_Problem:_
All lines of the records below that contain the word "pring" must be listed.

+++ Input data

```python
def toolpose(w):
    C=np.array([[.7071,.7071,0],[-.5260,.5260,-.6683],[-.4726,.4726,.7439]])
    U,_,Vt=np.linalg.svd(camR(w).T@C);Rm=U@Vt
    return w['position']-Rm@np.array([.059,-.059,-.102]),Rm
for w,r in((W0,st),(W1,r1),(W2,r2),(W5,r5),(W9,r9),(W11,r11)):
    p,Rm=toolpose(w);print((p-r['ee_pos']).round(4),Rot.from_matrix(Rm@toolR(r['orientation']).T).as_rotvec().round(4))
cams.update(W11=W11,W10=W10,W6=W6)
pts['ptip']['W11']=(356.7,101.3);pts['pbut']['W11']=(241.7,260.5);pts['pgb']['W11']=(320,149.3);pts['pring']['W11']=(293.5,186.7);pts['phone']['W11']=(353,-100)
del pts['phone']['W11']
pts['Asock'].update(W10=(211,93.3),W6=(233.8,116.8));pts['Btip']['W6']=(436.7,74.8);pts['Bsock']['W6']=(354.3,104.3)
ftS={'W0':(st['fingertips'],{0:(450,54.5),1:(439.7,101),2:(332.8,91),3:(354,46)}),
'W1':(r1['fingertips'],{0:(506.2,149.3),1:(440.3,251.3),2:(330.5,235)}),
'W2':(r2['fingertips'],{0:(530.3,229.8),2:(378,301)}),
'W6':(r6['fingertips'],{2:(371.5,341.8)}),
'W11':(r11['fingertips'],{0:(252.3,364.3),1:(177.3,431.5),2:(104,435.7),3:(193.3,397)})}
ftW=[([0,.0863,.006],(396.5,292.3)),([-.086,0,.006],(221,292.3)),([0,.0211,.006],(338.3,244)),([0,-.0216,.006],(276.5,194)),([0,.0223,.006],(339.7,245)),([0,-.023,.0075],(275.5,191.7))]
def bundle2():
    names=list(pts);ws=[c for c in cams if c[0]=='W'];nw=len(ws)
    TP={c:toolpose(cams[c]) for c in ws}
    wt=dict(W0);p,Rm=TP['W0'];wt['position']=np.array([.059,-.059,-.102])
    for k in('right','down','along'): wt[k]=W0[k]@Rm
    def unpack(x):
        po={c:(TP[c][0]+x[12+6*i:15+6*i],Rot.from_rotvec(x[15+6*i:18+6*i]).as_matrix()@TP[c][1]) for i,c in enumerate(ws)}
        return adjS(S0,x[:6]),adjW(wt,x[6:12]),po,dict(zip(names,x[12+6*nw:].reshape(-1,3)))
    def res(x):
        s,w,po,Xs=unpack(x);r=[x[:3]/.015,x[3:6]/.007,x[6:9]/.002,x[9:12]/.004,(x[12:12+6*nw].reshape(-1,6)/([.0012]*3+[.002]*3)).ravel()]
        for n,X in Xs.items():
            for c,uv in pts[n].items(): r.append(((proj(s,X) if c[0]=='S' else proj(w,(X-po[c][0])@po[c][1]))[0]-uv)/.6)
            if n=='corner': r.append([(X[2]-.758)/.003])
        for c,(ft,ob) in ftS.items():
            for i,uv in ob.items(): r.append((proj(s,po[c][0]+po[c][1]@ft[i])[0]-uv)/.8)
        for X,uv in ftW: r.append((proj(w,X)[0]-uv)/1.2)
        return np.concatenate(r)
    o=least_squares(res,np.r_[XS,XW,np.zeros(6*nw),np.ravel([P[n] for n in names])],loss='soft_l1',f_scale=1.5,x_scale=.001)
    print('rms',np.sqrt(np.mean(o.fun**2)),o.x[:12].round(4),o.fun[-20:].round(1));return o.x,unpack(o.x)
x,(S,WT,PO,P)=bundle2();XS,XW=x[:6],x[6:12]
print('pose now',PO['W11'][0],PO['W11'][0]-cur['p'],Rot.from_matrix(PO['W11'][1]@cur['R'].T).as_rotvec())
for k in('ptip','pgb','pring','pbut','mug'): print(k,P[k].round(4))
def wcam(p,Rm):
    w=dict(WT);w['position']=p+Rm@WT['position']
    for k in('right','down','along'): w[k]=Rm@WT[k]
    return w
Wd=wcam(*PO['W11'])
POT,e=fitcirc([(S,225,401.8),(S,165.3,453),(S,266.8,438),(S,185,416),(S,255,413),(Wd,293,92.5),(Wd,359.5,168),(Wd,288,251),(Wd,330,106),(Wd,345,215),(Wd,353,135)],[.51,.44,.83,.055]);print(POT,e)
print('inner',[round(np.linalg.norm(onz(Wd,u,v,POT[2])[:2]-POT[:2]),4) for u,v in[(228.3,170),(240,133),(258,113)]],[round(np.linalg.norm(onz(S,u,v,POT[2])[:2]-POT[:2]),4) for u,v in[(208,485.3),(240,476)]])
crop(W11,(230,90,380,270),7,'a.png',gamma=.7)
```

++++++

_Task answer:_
pts['ptip']['W11']=(356.7,101.3);pts['pbut']['W11']=(241.7,260.5);pts['pgb']['W11']=(320,149.3);pts['pring']['W11']=(293.5,186.7);pts['phone']['W11']=(353,-100)
for k in('ptip','pgb','pring','pbut','mug'): print(k,P[k].round(4))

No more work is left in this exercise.